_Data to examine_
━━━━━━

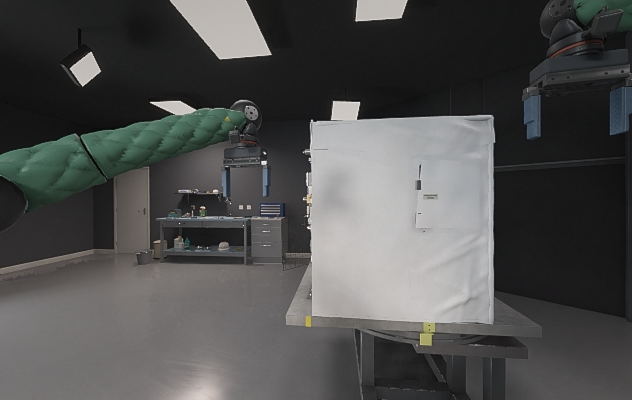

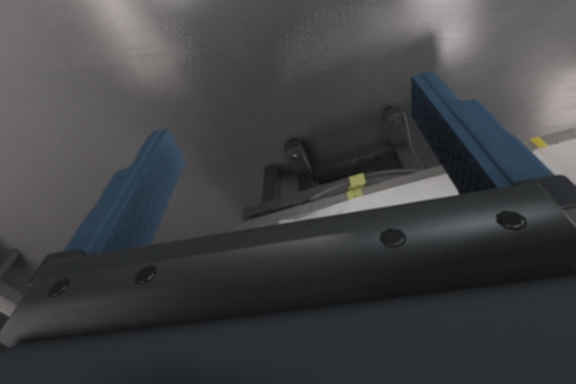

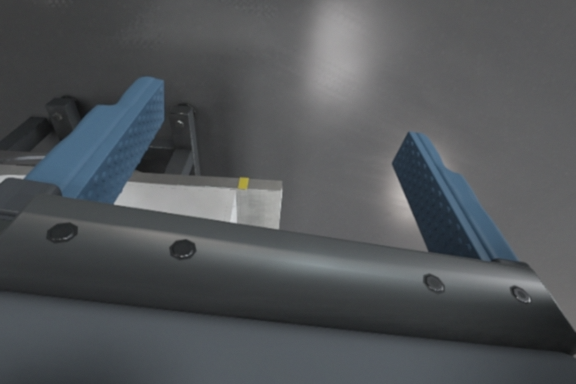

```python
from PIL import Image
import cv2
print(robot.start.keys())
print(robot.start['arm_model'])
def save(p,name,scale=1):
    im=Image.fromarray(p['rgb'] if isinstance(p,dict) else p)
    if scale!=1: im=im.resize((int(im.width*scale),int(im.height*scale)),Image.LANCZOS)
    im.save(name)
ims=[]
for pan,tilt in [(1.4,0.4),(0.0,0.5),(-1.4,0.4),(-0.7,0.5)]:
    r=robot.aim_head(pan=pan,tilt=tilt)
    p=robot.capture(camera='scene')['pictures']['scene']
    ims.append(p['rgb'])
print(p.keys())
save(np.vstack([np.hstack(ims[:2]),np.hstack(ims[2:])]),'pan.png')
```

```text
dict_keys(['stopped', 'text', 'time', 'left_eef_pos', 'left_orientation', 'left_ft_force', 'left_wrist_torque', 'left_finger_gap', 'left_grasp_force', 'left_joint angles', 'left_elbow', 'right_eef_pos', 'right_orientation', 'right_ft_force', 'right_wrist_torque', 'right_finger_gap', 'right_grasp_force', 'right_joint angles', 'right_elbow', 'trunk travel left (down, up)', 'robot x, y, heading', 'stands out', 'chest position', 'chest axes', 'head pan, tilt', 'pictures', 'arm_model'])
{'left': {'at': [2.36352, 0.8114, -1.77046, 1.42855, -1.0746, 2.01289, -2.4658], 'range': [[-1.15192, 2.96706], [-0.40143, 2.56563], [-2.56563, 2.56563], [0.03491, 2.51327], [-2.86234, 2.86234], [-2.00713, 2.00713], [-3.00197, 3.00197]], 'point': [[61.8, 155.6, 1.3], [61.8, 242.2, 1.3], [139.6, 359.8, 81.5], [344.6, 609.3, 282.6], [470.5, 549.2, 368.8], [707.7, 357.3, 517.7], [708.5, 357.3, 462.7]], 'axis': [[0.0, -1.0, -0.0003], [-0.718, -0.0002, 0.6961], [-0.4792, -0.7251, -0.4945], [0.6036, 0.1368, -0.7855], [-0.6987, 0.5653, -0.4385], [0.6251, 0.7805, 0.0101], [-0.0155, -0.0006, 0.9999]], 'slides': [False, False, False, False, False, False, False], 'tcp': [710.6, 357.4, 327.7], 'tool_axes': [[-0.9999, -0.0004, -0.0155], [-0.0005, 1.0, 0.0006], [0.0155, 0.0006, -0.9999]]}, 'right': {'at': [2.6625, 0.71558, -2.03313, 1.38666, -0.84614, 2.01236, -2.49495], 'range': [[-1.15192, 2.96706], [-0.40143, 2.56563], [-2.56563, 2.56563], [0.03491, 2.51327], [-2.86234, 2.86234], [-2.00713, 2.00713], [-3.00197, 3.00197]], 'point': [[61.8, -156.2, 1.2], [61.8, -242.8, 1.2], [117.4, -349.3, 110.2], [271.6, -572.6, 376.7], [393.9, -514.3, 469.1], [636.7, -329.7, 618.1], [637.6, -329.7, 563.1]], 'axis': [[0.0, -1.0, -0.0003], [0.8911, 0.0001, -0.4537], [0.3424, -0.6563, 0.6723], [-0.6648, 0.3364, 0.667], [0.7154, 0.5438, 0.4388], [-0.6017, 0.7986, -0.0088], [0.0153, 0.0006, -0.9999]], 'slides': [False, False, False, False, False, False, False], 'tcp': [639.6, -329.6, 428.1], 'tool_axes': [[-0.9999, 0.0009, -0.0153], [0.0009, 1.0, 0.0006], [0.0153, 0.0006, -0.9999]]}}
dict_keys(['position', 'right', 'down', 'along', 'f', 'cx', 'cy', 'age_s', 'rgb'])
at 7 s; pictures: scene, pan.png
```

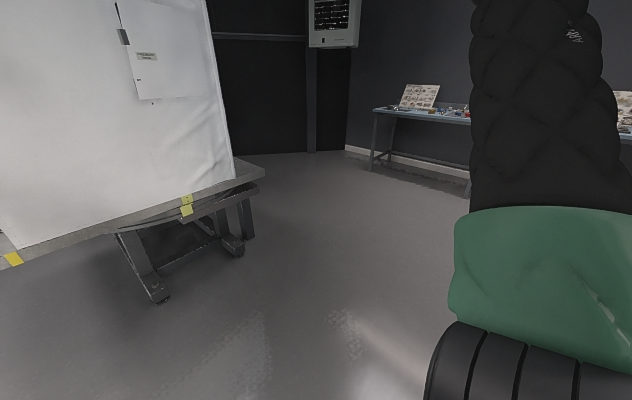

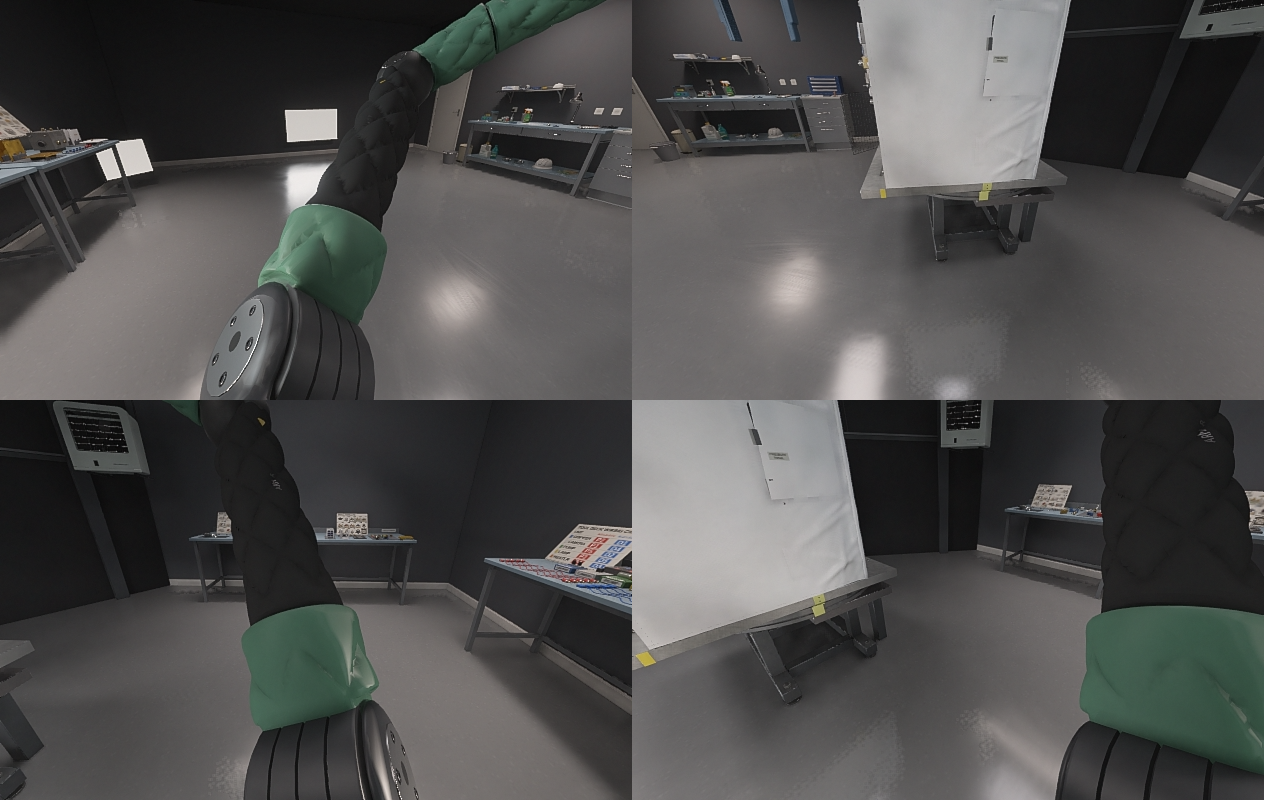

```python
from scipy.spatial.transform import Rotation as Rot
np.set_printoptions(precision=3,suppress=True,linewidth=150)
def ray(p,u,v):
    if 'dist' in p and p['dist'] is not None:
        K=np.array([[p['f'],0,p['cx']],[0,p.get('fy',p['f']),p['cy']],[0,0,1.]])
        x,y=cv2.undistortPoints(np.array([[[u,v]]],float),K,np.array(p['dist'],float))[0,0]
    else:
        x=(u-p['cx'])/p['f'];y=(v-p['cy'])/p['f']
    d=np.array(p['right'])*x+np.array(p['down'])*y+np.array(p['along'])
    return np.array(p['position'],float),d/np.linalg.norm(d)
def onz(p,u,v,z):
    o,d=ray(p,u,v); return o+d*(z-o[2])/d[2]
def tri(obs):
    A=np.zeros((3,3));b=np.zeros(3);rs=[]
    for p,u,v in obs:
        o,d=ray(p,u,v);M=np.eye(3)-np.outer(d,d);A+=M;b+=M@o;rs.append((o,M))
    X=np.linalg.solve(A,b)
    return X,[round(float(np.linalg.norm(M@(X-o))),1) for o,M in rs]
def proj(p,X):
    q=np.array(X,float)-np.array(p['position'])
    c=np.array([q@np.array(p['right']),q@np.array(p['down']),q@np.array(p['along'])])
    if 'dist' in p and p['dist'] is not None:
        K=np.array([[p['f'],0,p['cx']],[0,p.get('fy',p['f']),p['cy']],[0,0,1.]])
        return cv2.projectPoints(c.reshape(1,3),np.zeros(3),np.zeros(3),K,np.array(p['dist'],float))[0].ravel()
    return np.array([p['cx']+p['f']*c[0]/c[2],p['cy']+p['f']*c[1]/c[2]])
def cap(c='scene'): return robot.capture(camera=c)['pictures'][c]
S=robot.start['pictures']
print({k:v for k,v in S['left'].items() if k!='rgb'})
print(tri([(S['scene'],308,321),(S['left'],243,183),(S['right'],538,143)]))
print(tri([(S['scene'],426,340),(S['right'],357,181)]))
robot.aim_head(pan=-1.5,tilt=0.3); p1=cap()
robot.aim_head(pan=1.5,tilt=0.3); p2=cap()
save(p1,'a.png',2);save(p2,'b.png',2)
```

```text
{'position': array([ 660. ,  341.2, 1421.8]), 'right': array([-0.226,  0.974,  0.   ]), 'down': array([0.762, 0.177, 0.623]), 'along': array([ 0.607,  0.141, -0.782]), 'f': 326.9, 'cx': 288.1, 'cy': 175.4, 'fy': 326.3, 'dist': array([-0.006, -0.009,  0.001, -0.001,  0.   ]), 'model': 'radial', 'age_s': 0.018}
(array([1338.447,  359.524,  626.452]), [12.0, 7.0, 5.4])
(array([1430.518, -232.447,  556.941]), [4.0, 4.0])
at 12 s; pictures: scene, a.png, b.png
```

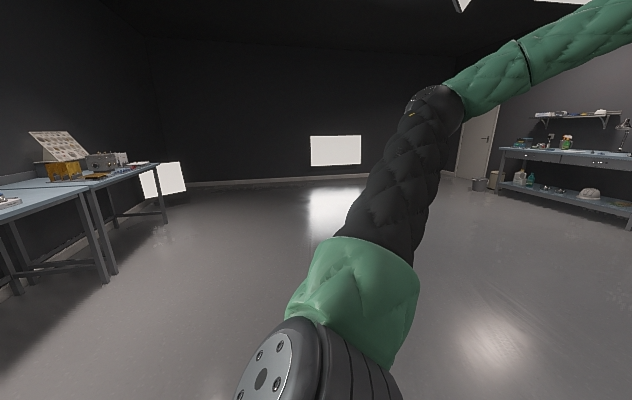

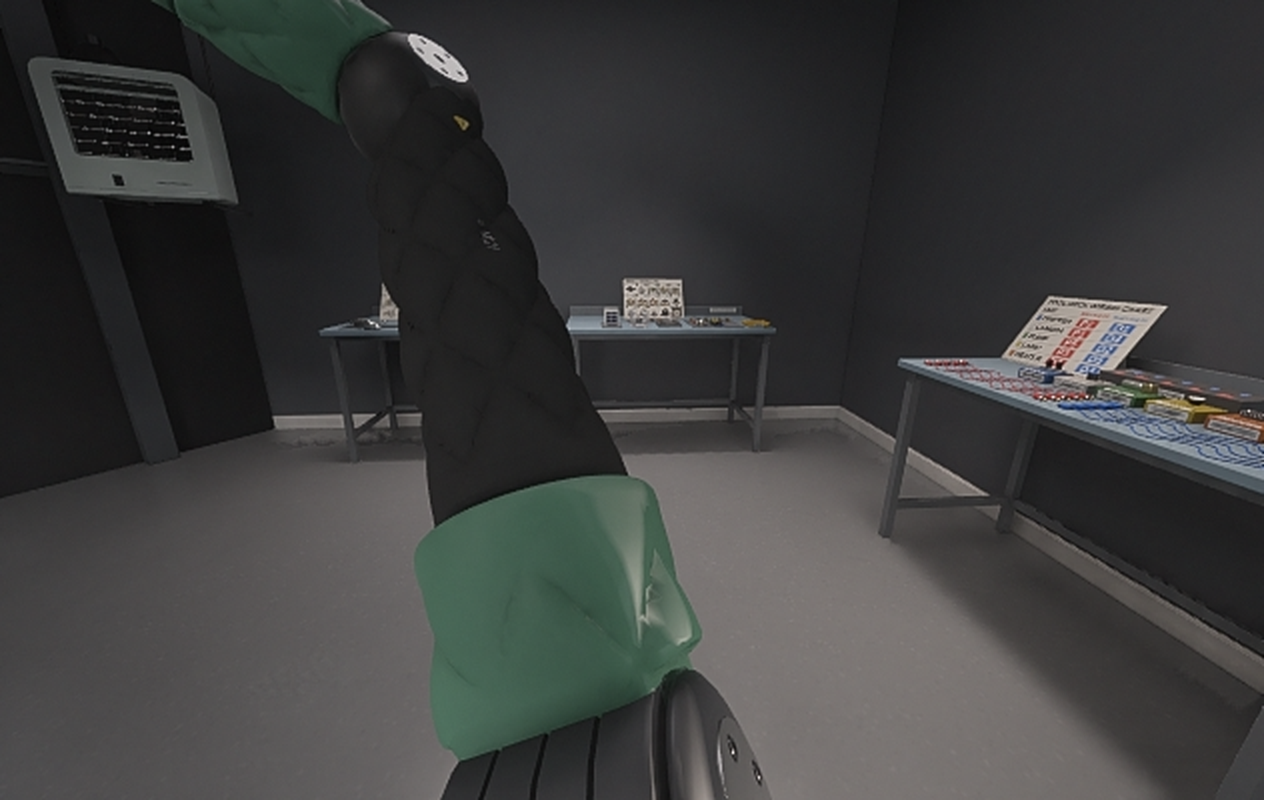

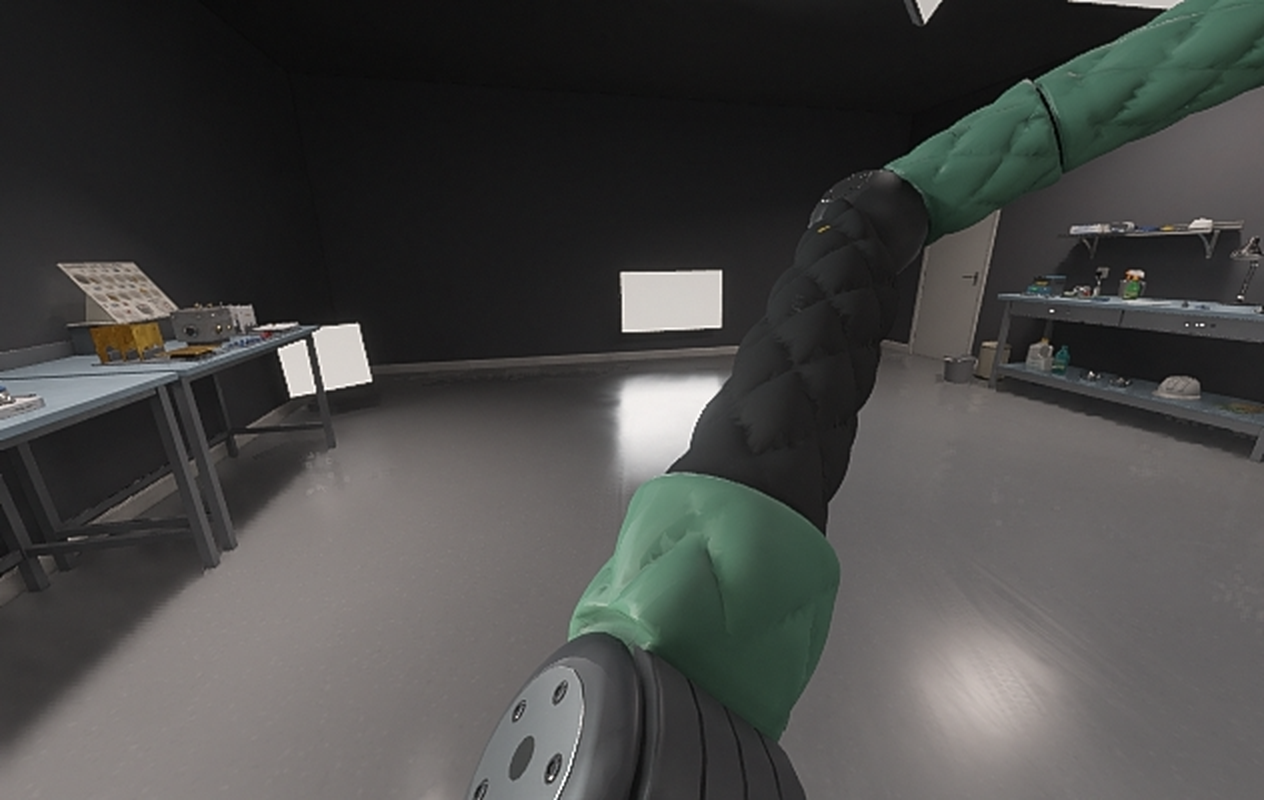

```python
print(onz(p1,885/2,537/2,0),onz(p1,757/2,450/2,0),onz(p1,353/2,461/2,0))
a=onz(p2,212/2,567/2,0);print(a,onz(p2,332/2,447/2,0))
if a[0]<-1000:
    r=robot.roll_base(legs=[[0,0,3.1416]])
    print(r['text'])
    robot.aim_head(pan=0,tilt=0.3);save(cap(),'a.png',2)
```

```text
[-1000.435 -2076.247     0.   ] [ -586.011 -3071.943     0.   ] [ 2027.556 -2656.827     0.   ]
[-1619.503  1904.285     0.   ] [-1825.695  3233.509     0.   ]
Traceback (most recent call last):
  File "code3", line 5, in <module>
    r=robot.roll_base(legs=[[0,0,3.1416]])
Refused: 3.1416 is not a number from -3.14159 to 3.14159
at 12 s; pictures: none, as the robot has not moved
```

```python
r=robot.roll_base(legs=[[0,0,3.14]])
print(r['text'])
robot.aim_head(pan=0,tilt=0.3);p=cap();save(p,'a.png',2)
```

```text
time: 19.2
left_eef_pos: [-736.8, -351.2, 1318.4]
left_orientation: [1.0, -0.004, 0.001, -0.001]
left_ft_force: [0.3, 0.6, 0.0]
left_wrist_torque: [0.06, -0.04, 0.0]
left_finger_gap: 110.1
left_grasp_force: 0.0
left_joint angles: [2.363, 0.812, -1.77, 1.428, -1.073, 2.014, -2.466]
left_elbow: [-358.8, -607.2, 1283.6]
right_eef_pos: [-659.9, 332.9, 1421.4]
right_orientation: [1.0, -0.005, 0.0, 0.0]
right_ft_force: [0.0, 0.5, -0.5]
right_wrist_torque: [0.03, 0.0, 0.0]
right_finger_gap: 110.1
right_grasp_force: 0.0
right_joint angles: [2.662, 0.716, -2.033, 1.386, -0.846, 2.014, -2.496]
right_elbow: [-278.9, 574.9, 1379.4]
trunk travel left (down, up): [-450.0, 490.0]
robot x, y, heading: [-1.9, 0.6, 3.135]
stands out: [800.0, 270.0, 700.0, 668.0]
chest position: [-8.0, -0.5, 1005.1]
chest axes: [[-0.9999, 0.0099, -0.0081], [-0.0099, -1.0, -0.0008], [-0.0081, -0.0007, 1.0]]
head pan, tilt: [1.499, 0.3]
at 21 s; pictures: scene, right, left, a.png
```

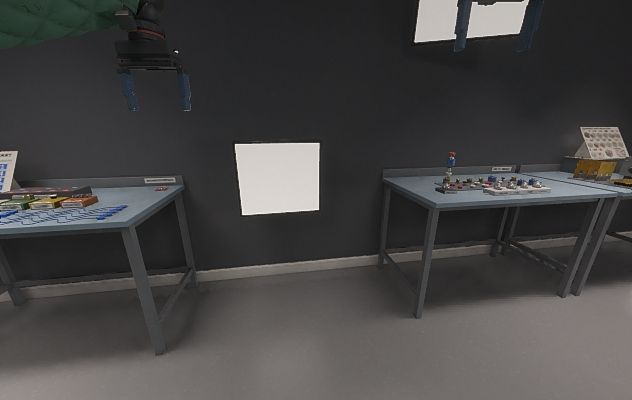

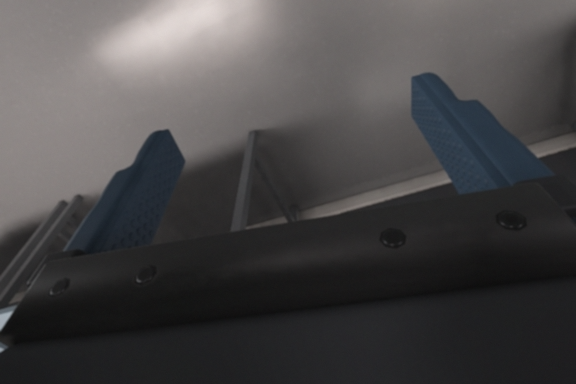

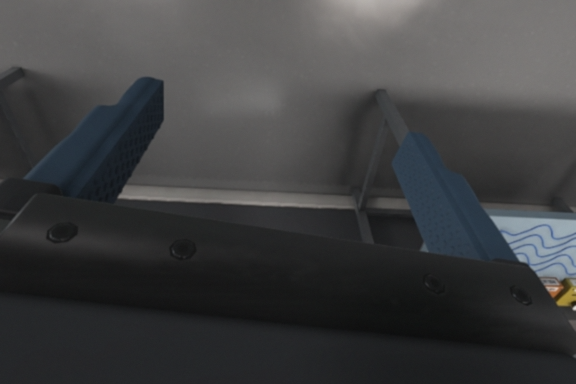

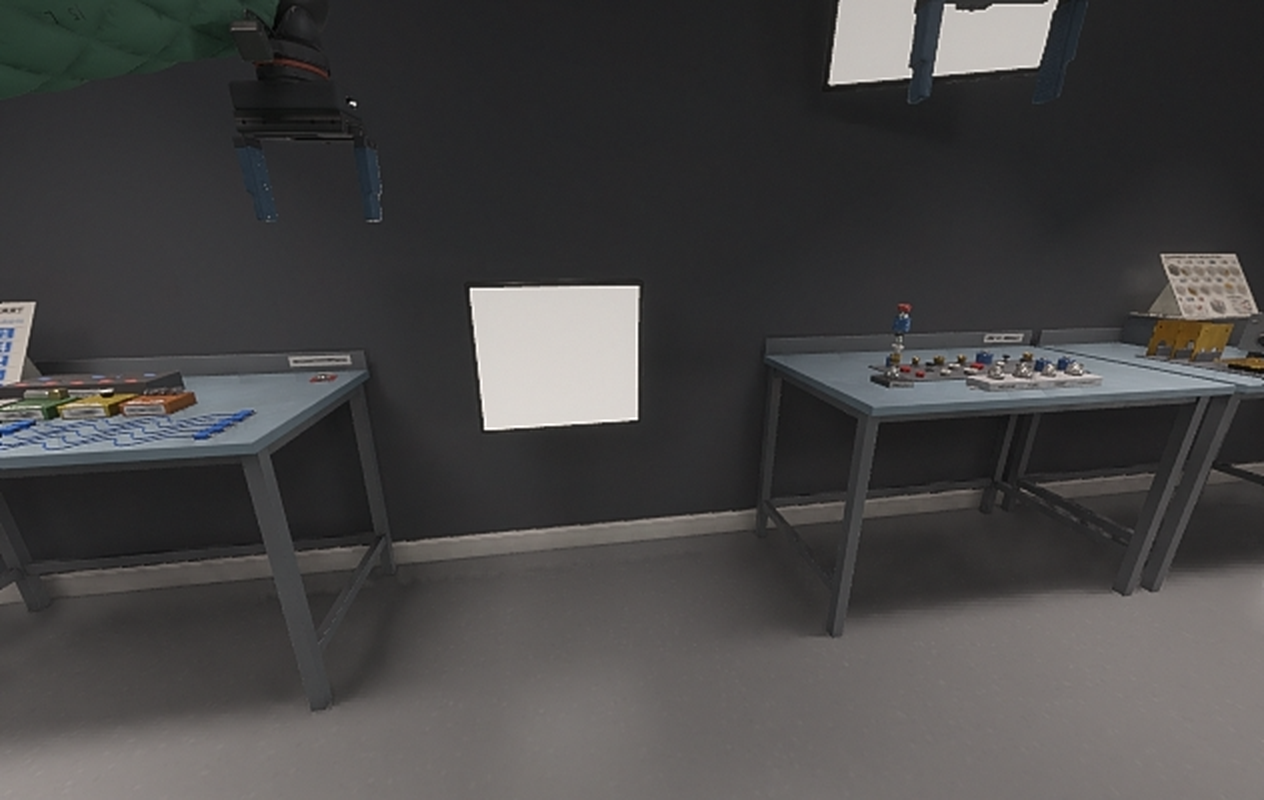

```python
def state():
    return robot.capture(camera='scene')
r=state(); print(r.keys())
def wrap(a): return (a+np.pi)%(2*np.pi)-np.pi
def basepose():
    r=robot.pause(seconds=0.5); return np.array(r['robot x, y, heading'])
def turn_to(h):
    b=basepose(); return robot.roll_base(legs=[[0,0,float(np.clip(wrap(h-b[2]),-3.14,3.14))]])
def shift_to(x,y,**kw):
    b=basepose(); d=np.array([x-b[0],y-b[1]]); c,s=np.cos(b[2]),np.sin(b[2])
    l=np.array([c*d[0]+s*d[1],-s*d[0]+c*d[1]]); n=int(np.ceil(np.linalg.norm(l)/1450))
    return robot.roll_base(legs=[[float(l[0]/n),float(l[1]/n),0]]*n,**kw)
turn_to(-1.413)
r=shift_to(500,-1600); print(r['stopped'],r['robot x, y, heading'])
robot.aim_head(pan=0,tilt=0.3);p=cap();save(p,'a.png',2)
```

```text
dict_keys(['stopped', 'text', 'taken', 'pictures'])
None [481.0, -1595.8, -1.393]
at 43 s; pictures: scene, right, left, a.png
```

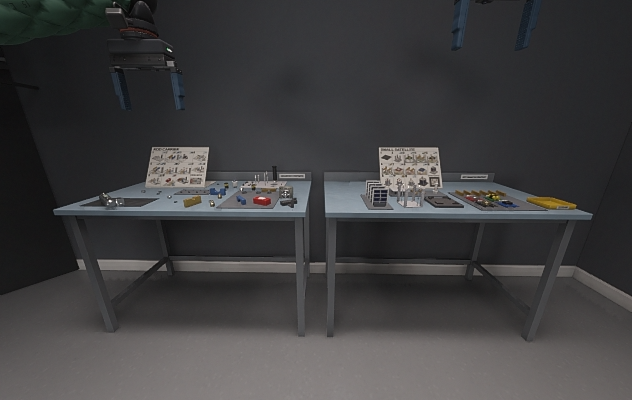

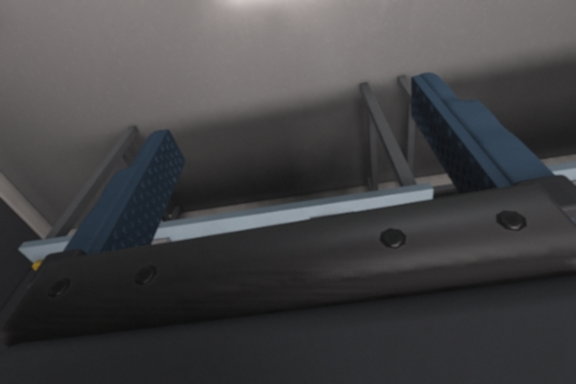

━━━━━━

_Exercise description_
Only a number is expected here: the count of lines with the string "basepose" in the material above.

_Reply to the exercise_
3